Start by defining the resource names and locations. Keeping these as variables makes the script reusable and safer to run.

$resourceGroup = "<resourcegroup>"
$location = "westeurope"
$oldDiskName = "data-disk-01"
$newDiskName = "os-01v2"

Step 2: Copy the Existing Disk

First, retrieve the existing managed disk.
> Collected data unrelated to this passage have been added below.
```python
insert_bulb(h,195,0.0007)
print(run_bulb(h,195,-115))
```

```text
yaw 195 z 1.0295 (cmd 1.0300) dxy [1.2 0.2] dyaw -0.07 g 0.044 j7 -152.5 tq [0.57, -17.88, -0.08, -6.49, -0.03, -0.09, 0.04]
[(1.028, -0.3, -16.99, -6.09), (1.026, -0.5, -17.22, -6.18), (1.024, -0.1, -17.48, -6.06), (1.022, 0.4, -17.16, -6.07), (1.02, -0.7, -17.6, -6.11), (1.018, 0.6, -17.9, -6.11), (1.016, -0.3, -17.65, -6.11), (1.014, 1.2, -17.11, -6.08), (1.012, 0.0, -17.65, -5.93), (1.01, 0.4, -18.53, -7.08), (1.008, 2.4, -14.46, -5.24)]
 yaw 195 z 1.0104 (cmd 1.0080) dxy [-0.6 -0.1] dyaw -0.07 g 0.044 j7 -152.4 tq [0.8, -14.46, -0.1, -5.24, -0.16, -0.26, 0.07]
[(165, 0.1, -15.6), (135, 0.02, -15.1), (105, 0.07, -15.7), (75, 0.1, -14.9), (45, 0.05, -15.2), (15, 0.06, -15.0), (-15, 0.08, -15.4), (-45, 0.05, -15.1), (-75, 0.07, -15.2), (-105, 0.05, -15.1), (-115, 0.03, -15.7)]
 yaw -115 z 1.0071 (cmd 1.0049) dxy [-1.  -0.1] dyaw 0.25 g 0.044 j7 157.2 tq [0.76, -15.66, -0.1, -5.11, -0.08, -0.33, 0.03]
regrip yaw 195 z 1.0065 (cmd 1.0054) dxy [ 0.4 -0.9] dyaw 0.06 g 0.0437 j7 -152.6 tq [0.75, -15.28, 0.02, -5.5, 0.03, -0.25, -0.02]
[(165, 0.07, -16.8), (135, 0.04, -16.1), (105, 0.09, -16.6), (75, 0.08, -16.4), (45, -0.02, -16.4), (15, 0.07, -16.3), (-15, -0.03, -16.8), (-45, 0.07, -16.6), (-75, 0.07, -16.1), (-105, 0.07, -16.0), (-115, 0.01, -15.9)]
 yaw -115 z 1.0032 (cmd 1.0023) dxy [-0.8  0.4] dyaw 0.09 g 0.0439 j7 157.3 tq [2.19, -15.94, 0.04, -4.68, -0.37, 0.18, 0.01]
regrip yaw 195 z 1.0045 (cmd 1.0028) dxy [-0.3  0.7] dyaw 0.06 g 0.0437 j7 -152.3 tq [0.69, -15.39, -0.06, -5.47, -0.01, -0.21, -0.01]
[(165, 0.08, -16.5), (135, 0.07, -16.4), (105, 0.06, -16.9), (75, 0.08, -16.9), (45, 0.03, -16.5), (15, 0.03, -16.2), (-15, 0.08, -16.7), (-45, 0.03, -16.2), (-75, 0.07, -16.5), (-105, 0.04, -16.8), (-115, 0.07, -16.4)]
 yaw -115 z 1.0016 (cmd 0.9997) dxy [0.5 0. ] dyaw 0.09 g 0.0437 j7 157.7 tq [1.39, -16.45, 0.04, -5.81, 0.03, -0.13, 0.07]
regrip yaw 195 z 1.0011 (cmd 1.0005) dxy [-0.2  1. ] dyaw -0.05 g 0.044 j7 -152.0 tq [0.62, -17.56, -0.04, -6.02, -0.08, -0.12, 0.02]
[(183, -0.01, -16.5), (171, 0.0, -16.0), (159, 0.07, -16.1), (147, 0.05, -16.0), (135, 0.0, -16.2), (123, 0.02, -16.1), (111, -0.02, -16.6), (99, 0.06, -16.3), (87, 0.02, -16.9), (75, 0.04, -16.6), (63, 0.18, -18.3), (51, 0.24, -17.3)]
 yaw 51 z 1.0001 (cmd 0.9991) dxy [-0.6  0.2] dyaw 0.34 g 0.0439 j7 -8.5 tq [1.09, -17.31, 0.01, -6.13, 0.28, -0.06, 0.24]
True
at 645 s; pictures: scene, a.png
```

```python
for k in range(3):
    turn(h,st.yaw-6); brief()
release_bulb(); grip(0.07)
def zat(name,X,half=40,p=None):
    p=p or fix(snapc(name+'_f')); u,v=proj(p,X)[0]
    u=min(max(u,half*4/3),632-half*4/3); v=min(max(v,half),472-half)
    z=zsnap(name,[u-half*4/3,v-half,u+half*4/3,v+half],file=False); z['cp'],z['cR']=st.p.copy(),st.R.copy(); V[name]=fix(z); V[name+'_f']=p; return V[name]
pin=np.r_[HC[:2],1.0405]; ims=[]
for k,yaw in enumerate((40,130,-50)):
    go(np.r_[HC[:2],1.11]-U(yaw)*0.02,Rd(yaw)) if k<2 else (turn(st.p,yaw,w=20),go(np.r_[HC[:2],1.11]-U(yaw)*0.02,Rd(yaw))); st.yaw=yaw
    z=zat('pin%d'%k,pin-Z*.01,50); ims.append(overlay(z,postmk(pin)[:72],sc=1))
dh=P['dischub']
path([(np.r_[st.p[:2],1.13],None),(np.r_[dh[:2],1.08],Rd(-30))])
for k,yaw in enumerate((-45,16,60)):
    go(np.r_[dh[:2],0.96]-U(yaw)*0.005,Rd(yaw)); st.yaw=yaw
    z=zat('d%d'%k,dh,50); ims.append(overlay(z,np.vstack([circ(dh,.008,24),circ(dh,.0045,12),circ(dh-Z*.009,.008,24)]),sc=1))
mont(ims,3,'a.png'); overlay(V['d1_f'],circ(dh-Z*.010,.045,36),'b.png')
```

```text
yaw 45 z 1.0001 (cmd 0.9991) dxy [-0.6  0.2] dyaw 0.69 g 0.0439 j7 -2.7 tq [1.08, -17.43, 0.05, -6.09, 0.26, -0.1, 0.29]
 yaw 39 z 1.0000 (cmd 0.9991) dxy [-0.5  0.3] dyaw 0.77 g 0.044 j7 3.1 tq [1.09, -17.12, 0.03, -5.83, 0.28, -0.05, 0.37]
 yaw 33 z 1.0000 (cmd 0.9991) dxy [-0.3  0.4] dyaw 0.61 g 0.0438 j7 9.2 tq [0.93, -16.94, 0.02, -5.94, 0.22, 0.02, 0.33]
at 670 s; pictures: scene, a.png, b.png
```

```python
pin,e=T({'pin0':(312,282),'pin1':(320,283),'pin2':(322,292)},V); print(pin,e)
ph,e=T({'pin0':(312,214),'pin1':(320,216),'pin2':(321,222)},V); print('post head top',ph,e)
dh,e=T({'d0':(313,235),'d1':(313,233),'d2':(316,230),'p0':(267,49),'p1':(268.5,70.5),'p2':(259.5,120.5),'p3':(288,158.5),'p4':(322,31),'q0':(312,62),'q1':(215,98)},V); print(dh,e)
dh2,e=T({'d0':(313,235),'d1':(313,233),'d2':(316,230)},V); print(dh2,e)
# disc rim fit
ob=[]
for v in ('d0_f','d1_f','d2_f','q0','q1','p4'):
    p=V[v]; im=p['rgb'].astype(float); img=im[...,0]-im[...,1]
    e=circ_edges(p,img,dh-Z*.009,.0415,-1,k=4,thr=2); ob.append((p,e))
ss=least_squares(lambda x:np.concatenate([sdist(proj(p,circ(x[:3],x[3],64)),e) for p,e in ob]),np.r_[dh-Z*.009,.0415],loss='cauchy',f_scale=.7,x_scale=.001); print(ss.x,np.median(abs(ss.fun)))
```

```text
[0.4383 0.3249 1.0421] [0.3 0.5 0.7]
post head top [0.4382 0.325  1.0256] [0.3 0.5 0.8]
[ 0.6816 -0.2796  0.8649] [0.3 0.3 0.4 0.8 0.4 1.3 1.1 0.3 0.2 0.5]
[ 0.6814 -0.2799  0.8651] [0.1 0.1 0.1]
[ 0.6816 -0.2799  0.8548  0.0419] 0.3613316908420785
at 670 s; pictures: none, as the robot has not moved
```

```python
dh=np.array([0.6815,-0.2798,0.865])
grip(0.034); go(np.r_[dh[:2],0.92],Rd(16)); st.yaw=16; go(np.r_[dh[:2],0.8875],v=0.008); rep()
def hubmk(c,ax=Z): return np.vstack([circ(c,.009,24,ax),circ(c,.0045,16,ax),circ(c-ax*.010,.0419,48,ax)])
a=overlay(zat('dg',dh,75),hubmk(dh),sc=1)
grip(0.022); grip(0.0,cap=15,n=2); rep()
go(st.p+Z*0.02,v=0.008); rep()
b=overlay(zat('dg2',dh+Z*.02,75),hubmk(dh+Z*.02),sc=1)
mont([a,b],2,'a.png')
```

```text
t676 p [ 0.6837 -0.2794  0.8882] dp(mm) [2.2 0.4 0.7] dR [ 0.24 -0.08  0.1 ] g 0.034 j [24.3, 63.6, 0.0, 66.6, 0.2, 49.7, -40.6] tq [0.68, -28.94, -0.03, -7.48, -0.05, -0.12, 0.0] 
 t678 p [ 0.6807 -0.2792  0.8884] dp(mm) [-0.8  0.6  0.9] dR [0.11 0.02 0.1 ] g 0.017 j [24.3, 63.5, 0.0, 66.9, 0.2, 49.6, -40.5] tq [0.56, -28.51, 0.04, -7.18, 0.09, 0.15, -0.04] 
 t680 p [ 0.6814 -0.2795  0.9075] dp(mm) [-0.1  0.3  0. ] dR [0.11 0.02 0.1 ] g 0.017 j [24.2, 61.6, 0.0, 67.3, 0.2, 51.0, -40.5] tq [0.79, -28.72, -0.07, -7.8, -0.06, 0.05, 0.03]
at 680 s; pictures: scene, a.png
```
Then create a new disk configuration using the Copy create option.

# Get the old disk
$oldDisk = Get-AzDisk -ResourceGroupName $resourceGroup -DiskName $oldDiskName

# Create a config based on existing disk
$newDiskConfig = New-AzDiskConfig `
    -Location $location `
    -CreateOption Copy `
    -SourceResourceId $oldDisk.Id

# Create the new disk with the desired name
$newDisk = New-AzDisk `
    -ResourceGroupName $resourceGroup `
    -DiskName $newDiskName `
    -Disk $newDiskConfig

At this point, you now have an exact copy of the original disk — completely independent and safe to attach.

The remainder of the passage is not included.